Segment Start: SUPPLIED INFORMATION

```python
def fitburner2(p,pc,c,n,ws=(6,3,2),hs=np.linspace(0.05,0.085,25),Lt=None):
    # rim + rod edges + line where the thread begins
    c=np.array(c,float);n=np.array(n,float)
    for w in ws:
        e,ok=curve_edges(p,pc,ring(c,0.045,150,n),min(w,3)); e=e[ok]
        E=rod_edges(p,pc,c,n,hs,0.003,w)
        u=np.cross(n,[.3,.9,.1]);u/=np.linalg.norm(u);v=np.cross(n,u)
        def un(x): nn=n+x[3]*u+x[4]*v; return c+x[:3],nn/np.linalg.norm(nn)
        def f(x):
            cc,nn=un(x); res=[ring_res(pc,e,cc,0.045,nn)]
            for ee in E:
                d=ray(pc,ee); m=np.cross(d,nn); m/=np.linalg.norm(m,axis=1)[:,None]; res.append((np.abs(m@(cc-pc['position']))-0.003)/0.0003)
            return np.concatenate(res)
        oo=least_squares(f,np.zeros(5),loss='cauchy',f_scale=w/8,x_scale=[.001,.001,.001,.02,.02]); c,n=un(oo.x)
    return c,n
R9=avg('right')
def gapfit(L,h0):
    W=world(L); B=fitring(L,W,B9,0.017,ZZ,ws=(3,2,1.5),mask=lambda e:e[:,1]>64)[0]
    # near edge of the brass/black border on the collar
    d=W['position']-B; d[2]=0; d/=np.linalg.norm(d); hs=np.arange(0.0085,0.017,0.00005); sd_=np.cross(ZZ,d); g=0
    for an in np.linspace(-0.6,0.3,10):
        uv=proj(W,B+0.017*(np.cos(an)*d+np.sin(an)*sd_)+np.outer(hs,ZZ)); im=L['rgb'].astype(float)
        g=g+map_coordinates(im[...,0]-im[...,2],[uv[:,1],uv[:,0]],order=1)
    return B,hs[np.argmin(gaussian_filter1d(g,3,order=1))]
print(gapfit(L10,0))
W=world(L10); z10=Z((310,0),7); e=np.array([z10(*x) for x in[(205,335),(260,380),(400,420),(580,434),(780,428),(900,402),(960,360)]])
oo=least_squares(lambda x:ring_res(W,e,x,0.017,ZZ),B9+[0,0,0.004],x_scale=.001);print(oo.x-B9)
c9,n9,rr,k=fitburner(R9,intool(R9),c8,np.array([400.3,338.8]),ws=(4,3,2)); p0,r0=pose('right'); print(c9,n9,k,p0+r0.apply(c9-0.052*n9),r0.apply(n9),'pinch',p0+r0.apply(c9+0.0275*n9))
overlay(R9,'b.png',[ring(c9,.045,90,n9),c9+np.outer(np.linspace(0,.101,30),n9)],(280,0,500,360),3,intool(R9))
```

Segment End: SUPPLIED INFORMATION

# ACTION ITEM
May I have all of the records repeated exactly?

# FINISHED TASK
```python
def fitburner2(p,pc,c,n,ws=(6,3,2),hs=np.linspace(0.05,0.085,25),Lt=None):
    # rim + rod edges + line where the thread begins
    c=np.array(c,float);n=np.array(n,float)
    for w in ws:
        e,ok=curve_edges(p,pc,ring(c,0.045,150,n),min(w,3)); e=e[ok]
        E=rod_edges(p,pc,c,n,hs,0.003,w)
        u=np.cross(n,[.3,.9,.1]);u/=np.linalg.norm(u);v=np.cross(n,u)
        def un(x): nn=n+x[3]*u+x[4]*v; return c+x[:3],nn/np.linalg.norm(nn)
        def f(x):
            cc,nn=un(x); res=[ring_res(pc,e,cc,0.045,nn)]
            for ee in E:
                d=ray(pc,ee); m=np.cross(d,nn); m/=np.linalg.norm(m,axis=1)[:,None]; res.append((np.abs(m@(cc-pc['position']))-0.003)/0.0003)
            return np.concatenate(res)
        oo=least_squares(f,np.zeros(5),loss='cauchy',f_scale=w/8,x_scale=[.001,.001,.001,.02,.02]); c,n=un(oo.x)
    return c,n
R9=avg('right')
def gapfit(L,h0):
    W=world(L); B=fitring(L,W,B9,0.017,ZZ,ws=(3,2,1.5),mask=lambda e:e[:,1]>64)[0]
    # near edge of the brass/black border on the collar
    d=W['position']-B; d[2]=0; d/=np.linalg.norm(d); hs=np.arange(0.0085,0.017,0.00005); sd_=np.cross(ZZ,d); g=0
    for an in np.linspace(-0.6,0.3,10):
        uv=proj(W,B+0.017*(np.cos(an)*d+np.sin(an)*sd_)+np.outer(hs,ZZ)); im=L['rgb'].astype(float)
        g=g+map_coordinates(im[...,0]-im[...,2],[uv[:,1],uv[:,0]],order=1)
    return B,hs[np.argmin(gaussian_filter1d(g,3,order=1))]
print(gapfit(L10,0))
W=world(L10); z10=Z((310,0),7); e=np.array([z10(*x) for x in[(205,335),(260,380),(400,420),(580,434),(780,428),(900,402),(960,360)]])
oo=least_squares(lambda x:ring_res(W,e,x,0.017,ZZ),B9+[0,0,0.004],x_scale=.001);print(oo.x-B9)
c9,n9,rr,k=fitburner(R9,intool(R9),c8,np.array([400.3,338.8]),ws=(4,3,2)); p0,r0=pose('right'); print(c9,n9,k,p0+r0.apply(c9-0.052*n9),r0.apply(n9),'pinch',p0+r0.apply(c9+0.0275*n9))
overlay(R9,'b.png',[ring(c9,.045,90,n9),c9+np.outer(np.linspace(0,.101,30),n9)],(280,0,500,360),3,intool(R9))
```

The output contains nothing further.